Пенелопа покачала головой:

– Мистеру Ходжеттсу нравилась моя подруга, мисс Флудгейт.

– Передайте ей мои соболезнования.

– Вы негодяй, вы со своим диким макаком покорежили нам всю жизнь! – подала из толпы голос мисс Флудгейт.

– Он сам напросился, – крикнул ей поляк. – Для него все могло кончится значительно хуже.

– Он бы вас побил! – всхлипнула невидимая за спинами спортсменов мисс Флудгейт. – Он должен был вас побить!

– Если должен был, так побил бы, – проворчал поляк, трогая языком разбитую губу. – Хотя по совести то, что досталось ему, следовало бы получить доктору Гримблу.

– Мне тоже так кажется, – тихо сказала Фаберовскому Пенелопа.

– Джентльмены, давайте разойдемся, пока тут опять что-нибудь не началось, – предложил полковник Каннингем.

– Пенни, мы должны остаться с мистером Гуриным и его другом, – сказала Эстер, восхищенными глазами глядя на Артемия Ивановича, который сосредоточенно завязывал шнурок на ботинке. – Мы должны загладить свою невольную вину перед ними.

– Вы не будете возражать, мистер Фейберовский? – спросила Пенелопа.

– Джентльмены, я полагаю, что вы проводите обеих дам до Лондона, – сказал Каннингем, когда поляк дал утвердительный ответ. – А я повезу своих оболтусов домой. И так уже они меня в такой конфуз ввели.

– Прошу прощения, полковник, – вмешался Гримбл. – Я не могу оставить обеих леди в обществе двух дикарей. Мне придется остаться с ними и проследить, чтобы с дамами ничего не случилось.

– В вашем обществе, Гримбл, мы будем находиться в значительно большей опасности, чем даже просто одни, без сопровождающих, – язвительно сказала Пенелопа, беря поляка под руку. – Кто знает, кого вы в следующий раз изберете мишенью своих низких нападок. Благодаря вам сегодня эти два джентльмена подверглись нападению толпы самых настоящих дикарей.

– Вы же слышали, Энтони, мы не желаем, чтобы вы нас сопровождали, – решительно поддержала Пенелопу Эстер. – На сегодня хватит ваших услуг.

– Действительно, доктор, – хлопнул по плечу Гримбла полковник Каннингем. – Вам следует вернуться в Лондон одному. Если вы все еще в этом сомневаетесь, то взгляните на несчастного Ходжеттса, которого всего несколько минут назад перестал выть и с которым, возможно, случится то же самое, что с несчастным Маннингемом-Буллером. И доктор Смит уже едва ли по своим преклонным летам сможет помочь вам. Тем более что мисс Пенелопа его дочь. А самолечение тут не проходит. Так что послушайтесь моего совета, доктор, езжайте в Лондон один. Нет, мне не хотелось бы видеть вас в одном с нами вагоне. У меня и от перекошенной рожи Ходжеттса зубы болят.
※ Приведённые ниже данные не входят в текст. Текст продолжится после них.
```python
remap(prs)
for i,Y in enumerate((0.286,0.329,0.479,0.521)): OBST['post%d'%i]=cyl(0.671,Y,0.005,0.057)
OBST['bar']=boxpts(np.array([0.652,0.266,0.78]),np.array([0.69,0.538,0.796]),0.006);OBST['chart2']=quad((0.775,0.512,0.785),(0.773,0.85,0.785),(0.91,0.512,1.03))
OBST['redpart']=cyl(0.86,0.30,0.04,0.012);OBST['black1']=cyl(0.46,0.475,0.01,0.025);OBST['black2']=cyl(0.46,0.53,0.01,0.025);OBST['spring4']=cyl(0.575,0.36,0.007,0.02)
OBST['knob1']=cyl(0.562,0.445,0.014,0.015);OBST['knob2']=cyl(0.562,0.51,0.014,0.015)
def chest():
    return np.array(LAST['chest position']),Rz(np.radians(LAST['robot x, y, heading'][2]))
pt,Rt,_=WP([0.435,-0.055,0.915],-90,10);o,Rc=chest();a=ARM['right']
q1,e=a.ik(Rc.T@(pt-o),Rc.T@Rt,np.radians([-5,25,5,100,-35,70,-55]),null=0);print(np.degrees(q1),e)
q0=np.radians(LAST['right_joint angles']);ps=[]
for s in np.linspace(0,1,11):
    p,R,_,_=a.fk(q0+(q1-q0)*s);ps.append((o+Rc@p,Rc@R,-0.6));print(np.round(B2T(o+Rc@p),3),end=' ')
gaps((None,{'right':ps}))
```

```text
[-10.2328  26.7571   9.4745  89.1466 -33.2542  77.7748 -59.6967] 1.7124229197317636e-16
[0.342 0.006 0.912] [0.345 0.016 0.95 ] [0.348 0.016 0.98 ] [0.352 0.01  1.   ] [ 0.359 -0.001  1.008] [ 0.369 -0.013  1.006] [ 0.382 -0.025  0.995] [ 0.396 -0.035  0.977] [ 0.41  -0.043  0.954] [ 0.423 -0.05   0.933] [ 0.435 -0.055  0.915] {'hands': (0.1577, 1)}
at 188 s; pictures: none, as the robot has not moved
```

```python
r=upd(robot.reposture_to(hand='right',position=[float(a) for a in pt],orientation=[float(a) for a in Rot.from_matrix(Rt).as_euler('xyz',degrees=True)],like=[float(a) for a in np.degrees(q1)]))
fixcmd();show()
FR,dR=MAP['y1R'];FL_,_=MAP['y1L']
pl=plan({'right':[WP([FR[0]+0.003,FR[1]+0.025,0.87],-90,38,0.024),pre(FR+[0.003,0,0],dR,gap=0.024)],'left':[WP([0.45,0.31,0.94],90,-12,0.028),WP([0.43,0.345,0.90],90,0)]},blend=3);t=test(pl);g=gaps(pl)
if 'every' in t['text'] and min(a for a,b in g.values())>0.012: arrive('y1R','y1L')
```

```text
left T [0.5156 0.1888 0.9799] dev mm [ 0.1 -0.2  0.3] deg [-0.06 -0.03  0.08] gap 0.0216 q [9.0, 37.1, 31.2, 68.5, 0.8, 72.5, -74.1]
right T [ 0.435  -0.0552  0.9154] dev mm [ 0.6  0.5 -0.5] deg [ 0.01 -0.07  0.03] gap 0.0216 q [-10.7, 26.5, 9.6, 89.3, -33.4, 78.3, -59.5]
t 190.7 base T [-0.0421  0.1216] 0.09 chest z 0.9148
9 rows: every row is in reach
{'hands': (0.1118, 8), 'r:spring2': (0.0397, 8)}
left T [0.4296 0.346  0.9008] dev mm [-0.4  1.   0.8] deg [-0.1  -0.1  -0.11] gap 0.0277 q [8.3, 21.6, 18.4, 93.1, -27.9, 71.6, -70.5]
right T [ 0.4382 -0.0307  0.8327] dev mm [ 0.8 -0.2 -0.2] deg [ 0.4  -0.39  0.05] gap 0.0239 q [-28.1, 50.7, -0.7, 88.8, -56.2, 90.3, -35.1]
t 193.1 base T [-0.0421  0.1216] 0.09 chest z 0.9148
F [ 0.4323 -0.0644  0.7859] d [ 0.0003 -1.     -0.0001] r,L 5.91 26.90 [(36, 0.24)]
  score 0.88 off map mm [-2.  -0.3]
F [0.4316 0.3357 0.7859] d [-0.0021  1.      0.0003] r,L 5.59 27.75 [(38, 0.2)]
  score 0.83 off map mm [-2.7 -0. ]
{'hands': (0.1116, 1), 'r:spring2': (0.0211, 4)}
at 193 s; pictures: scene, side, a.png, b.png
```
Полковник увел пристыженную толпу и с нею полностью потерявшего свое реноме спортсмена боксера и его, надо полагать, бывшую уже невесту. Доктор Гримбл долго стоял поодаль, потом, спросив, найдется ли у мистера Фейберовского два шиллинга шесть пенсов, чтобы купить билеты дамам на обратную дорогу, повернулся и удалился с видом побитой собаки.